Par Christophe Boisbouvier, Richard Riffonneau

Voilà un an qu'il dirige les Nations unies. Voilà aussi un an que les assassinats de casques bleus se multiplient : 61 pour la seule année 2017. Antonio Guterres veut réagir. Il y a deux jours, il est arrivé à Addis-Abeba, pour participer à l'ouverture du 30e sommet de l'Union africaine. Ce matin, le secrétaire général des Nations unies est l'invité de RFI pour un entretien exclusif.

Antonio Guterres, le sécretaire général de l'ONU accorde une interview à RFI, en marge du 30e sommet de l'Union africaine à Addis Abeba en Ethiopie, le 28/01/2018. RFI/Christophe Boisbouvier

►Antonio Guterres , secrétaire général de l'ONU

RFI : Depuis quatre ans, 204 casques bleus ont été tués. Pour la seule année dernière, 61 soldats de la paix sont tombés. Comment faire face à cette hécatombe ?

António Guterres : Je crois qu’il nous faut trois choses.
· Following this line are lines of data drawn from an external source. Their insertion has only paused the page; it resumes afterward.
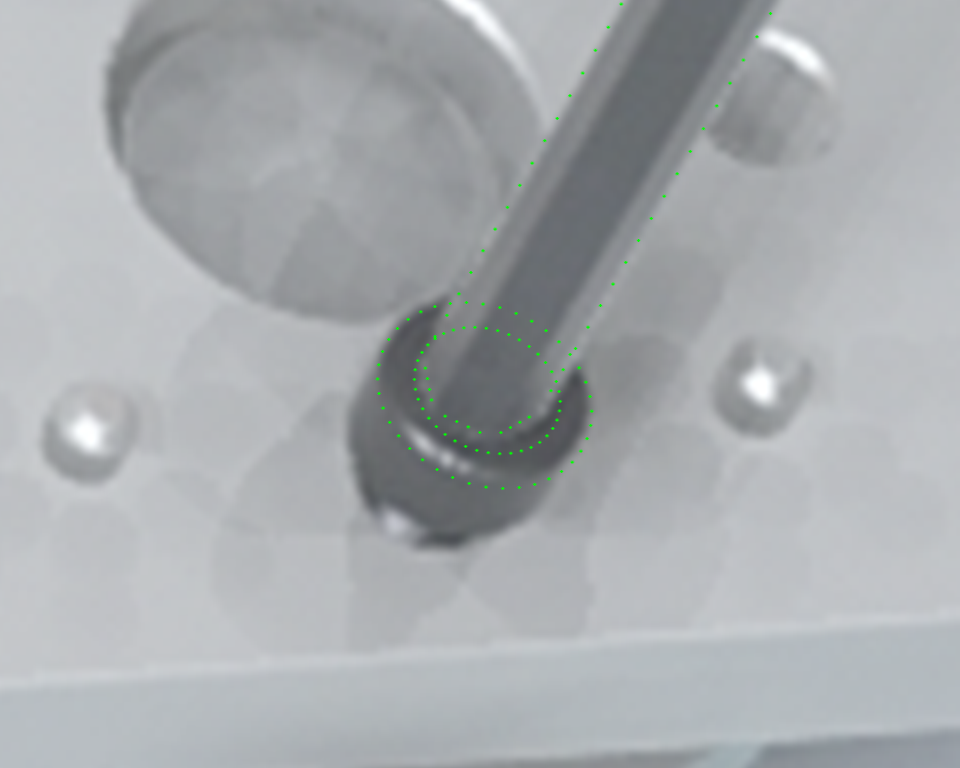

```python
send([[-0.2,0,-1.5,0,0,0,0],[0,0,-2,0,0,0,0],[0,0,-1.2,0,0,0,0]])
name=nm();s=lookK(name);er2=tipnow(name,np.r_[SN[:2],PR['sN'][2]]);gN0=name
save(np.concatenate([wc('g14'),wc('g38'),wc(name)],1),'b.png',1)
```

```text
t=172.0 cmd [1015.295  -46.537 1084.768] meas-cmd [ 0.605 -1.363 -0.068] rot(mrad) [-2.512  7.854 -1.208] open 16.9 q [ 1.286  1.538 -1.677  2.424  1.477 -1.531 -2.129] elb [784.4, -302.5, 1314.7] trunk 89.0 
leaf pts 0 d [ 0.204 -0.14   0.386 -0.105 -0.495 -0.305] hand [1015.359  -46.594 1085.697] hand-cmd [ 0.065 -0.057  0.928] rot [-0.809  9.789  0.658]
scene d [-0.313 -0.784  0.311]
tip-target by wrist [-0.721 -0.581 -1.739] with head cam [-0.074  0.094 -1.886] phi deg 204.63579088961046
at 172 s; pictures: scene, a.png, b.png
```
Et nous venons de faire un examen rigoureux. Avec une équipe de militaires, dirigée par un militaire brésilien, on a fait un examen rigoureux des problèmes de performance des opérations de maintien de la paix, pour mieux comprendre comment répondre d’une façon globale à ce problème. Premièrement, il faut reconnaître toutes les situations ne sont pas des situations qui requièrent des opérations de maintien de la paix. Il y a des situations qui requièrent des opérations d’imposition de la paix et de lutte contre le terrorisme. Et là, on n’a pas besoin de casques bleus. Là, on a besoin de forces, notamment de forces africaines, mais il faut que ces forces africaines aient un mandat clair du Conseil de sécurité - sous le chapitre 7 - et des fonds garantis pour leur action.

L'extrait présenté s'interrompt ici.